UN Projection: Atiku Ridicules Tinubu’s ‘Renewed Hope’ As Renewed Hunger, Inflation, insecurity, Despair - The Top Society

UN Projection: Atiku Ridicules Tinubu’s ‘Renewed Hope’ As Renewed Hunger, Inflation, insecurity, Despair

Ugonnabo Ngwu

On the basis of the latest warning by the United Nations (UN) that nearly 35 million Nigerians could face acute hunger between June and August 2026, former Vice President Atiku Abubakar has accused President Bola Tinubu of turning Nigeria from “Africa’s giant into a hunger hotspot”.

This was as he accused the Tinubu administration of turning its “Renewed Hope” agenda into “renewed hunger, renewed inflation, renewed insecurity, and renewed despair.” He stated this in a statement issued by his Senior Special Assistant on Public Communication, Phrank Shaibu, on Tuesday, shortly after participating in the African Democratic Congress (ADC) presidential primaries in Yola, Adamawa State.

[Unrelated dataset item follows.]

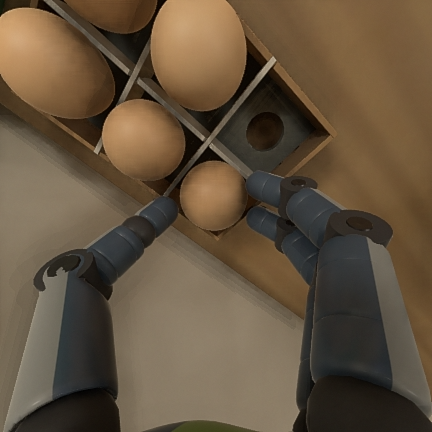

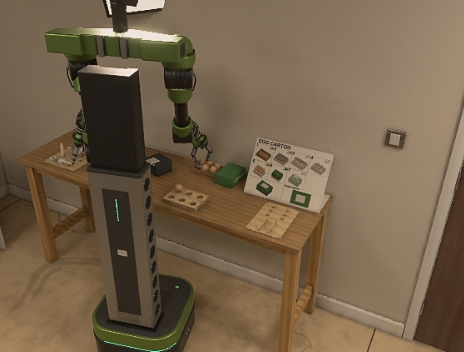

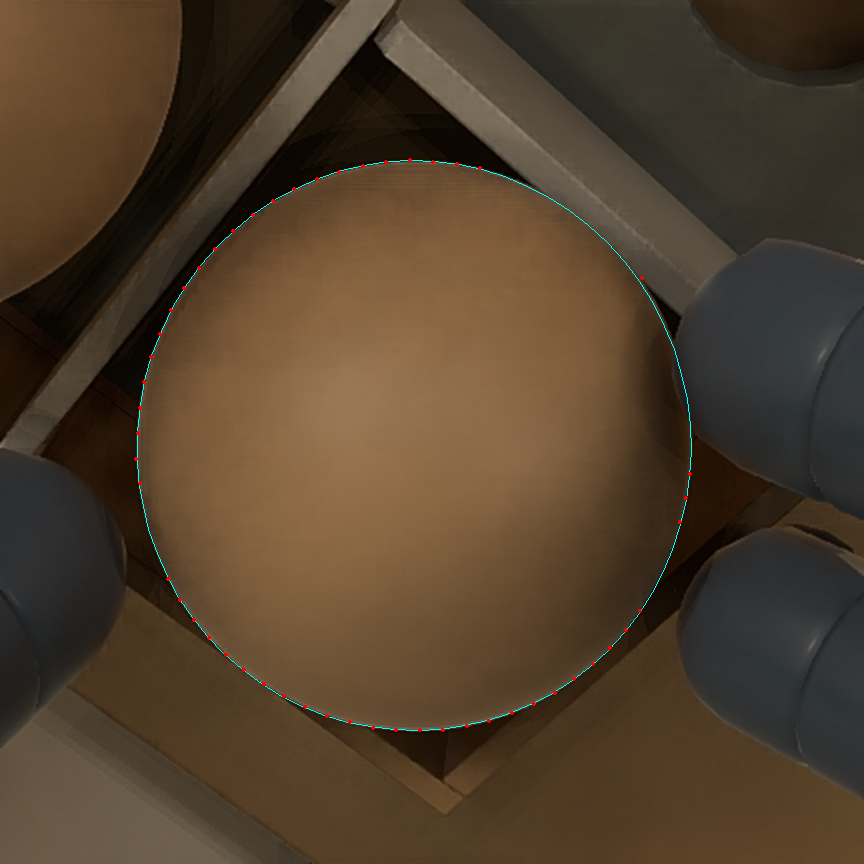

Atiku said the grim projection by the UN should “shake the conscience of the nation”, stressing that no responsible government should preside over such widespread suffering while still talking about making progress.

“This is not just another alarming statistic to be debated on television panels and forgotten by the next news cycle. This is a human tragedy of terrifying proportions.

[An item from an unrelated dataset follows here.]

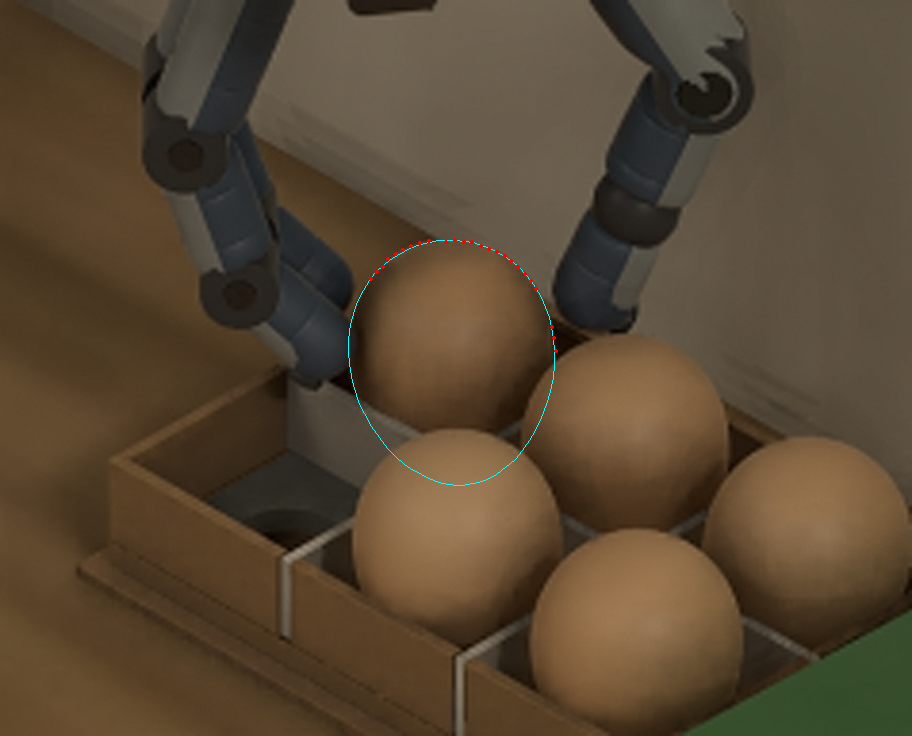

“Thirty-five million Nigerians. That is more than the population of many African countries.

“That is tens of millions of citizens — mothers rationing food in silence, fathers crushed by the humiliation of empty pockets, children going to bed hungry, young people losing hope, and vulnerable households slipping daily from poverty into desperation.”

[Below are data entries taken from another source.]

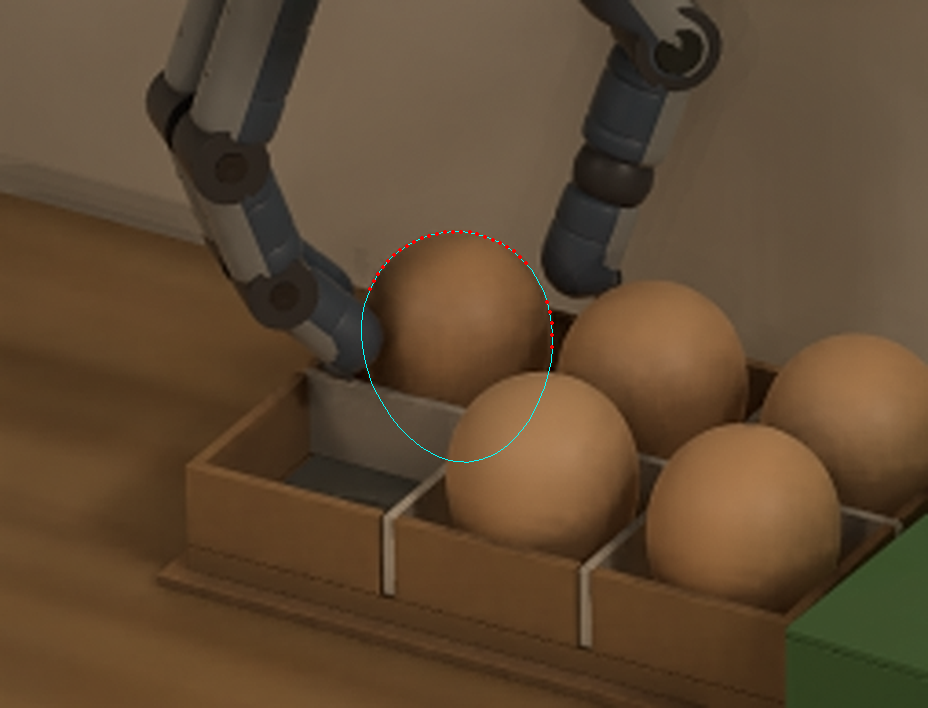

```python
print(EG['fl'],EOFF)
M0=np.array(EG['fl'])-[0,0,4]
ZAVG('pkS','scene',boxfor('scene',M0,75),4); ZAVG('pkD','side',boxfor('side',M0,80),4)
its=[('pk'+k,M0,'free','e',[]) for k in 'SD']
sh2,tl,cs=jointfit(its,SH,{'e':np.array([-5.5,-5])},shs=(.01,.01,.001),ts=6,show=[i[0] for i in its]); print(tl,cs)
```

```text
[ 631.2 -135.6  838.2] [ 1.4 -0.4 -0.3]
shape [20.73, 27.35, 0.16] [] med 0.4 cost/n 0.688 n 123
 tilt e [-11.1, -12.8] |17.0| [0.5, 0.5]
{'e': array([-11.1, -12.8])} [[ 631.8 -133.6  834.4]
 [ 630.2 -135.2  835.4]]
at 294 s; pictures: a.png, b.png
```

He noted that the crisis was not caused by war, drought, or any natural disaster, but by what he described as “economic illiteracy, policy recklessness, and leadership failure” on the part of President Tinubu.

The former Vice President said the abrupt removal of fuel subsidy without adequate social protection measures triggered one of the worst cost-of-living crises in recent history.

“The abrupt and poorly sequenced removal of fuel subsidy without credible social buffers triggered the worst cost-of-living crisis in recent memory. Transport fares exploded overnight. Food distribution costs surged. Basic goods became luxuries,” he said.

He also faulted the government’s handling of foreign exchange policies, saying the naira’s depreciation had wiped out purchasing power, inflated import costs, crippled manufacturers, and weakened small businesses.

The former vice president lamented rising food inflation, noting that staple foods such as rice, garri, beans, yam, and bread had become unaffordable for ordinary Nigerians.

He further linked the worsening food crisis to insecurity across farming communities in states including Benue, Plateau, Kaduna, Zamfara, Niger, Katsina, Sokoto, and Borno.

“How can a nation feed itself when farmers cannot safely access their farms?” he asked.

“For years now, farmers across Benue, Plateau, Kaduna, Zamfara, Niger, Katsina, Sokoto, Borno, and other agrarian belts have been trapped between banditry, terrorism, mass abductions, violent land invasions, and state helplessness.

“You cannot talk about food security while abandoning the people who produce food.”

Atiku also criticised what he described as the government’s “reckless borrowing addiction”, extravagant public spending, weak social protection systems, declining investor confidence, and collapsing productive capacity.

“The tragedy is even more painful because Nigeria should be one of the easiest countries in the world to feed.

“We have the land. We have the climate. We have the manpower. We have the entrepreneurial energy.

“What we clearly do not have at the moment is competent leadership,” he said.

He warned that hunger could worsen insecurity and social instability across the country.

“Hunger is not an abstraction. Hunger fuels crime. Hunger deepens insecurity. Hunger destroys productivity. Hunger fractures families. Hunger destabilises nations.

“No serious government should need the United Nations to tell it that its citizens are starving.”

The former vice president called on the Federal Government to immediately declare a food security emergency and implement urgent measures to support farmers and vulnerable households.

According to him, such measures should include subsidised agricultural inputs, improved access to credit, protection of farming corridors, strategic food reserve deployment, price stabilisation mechanisms, emergency household support, and a production-driven economic recovery plan.

“Nigeria cannot continue governing hunger with speeches.

“No amount of propaganda can fill an empty stomach.

“No amount of political spin can disguise the suffering in our markets, homes, transport parks, farms, and streets.

“A hungry nation is an angry nation. And no government should toy with that reality.”

Atiku added that the worsening humanitarian and economic situation underscores the urgent need for “experienced, disciplined, compassionate, and competent leadership” capable of rescuing Nigeria from what he described as “one of the gravest governance failures in the nation’s democratic history.”